Вру, являлся, но Коле и еще кому другому я тогда не смог бы этого рассказать. Отчего-то он стал сниться мне теперь. В первом сне я увидел спуск по улице Крупской между Хлебной площадью и улицей Водников, преобразованный в широкий и выпуклый амфитеатр. Исчезли холодные стены по правой стороне и все деревянные ворота по левой. Ступени лестниц поднимались кругами, а на круглых площадках стояли гнутые стулья, и мне все время приходилось здороваться с мертвыми, которые на этих стульях раскачиваются. В полуподвале, голом и кожаном от диванов, мертвые пили портвейн: от мертвых, рассевшихся на свежем воздухе, их отличало вот что. Они, погибшие молодыми, теперь были одного возраста со мной, и все убеждали меня, что это нормально. Там ведь тоже живут. И тоже старятся. Кончилось тем, что он взял за руку моего сына: я, мол, пойду с ним, прогуляюсь к Шестому причалу, посмотрим на баржи и на водочные крышечки с ушками, золотые и сиреневые, на грузчиков, на желтые одуванчики на откосе под элеватором. Были и другие сны, в которых я вел себя послушно, всегда ему уступал, если он просил налить ему вина или вел меня на прогулку за собой, причем часто шел впереди меня, иногда оборачивался, смеялся или похлопывал меня по плечу, и все это ему я позволял делать. И теперь позволяю. Только брать у них ничего не надо, а то с собой заберут, есть примета. Он был стриженный под горшок, прямые немытые волосы, из-под которых выглядывали только мочки ушей, и носил кожаную куртку совсем современного покроя. Он исхудал там, и только лицо оставалось круглым, а белки сильно выкаченных глаз покрыла красная сетка. И прав был Коля (в очках), он не переставал сыпать своими любимыми словечками. «Я не п-поверю», – было у него чем-то вроде смазки и употреблялось как «бля».

Я плохо слушал. Я только пил вермут и вставлял свое «да», когда меня спрашивали: ты чувствуешь, что его душа где-то рядом? Принимал бутылку, искал языком шовчик и какой-нибудь стеклянный бугорок, который и меня мог бы отравить подземной слюной. Хорошо еще, что из уважения к его душе они говорили тихо, тише живых листьев, чей жадный разговор глотал уже второй выстрел из мелкокалиберной винтовки. Коле стало страшно, и он предупредил их всех, и черную лошадь, и людей с вилами, и парящего дога, который парил сидя, и даже не повернул в сторону Колиной винтовки своей головы – этот дог парил в профиль. А Коля предупреждал его, что если он не примет всерьез его предупреждения и не уйдет, то он прицелится прямо ему в глаз. Прямо ему в глаз, как в тире.
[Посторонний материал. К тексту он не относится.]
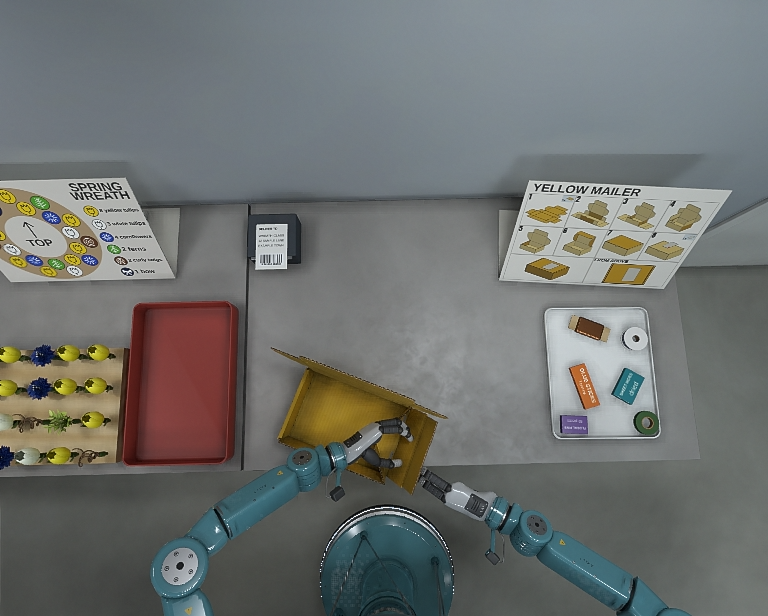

Дог недоверчиво покачнулся: может ли быть опасным для него человек в нижнем белье, который не сказал еще ничего значительного? Коля сунул руку в штаны. Сверху я давно уже за ним наблюдал, и мне было смешно. Я ведь не знал, где у него патроны, и не понимал, почему после каждого выстрела он лезет рукой к себе в штаны. Невидимые люди легко взбирались вверх по деревьям, а там раскачивали верхние ветки, и все вразнобой, и я слышал сучья у них под ногами. Некоторые прыгали с дерева на дерево и брызгались. И было весело. Коля, несмотря на свои хорошие очки так и не увидел в руках у Коли мелкокалиберной винтовки. Он сказал: «Надо бы поссать». – «Попы-ы-сать», – подхватил другой. И вот они, на ходу расстегиваясь, двинулись в сторону Коли, Коли в сером спортивном костюме, так похожем на нижнее белье. На каждый шаг у них приходилось по пуговичке.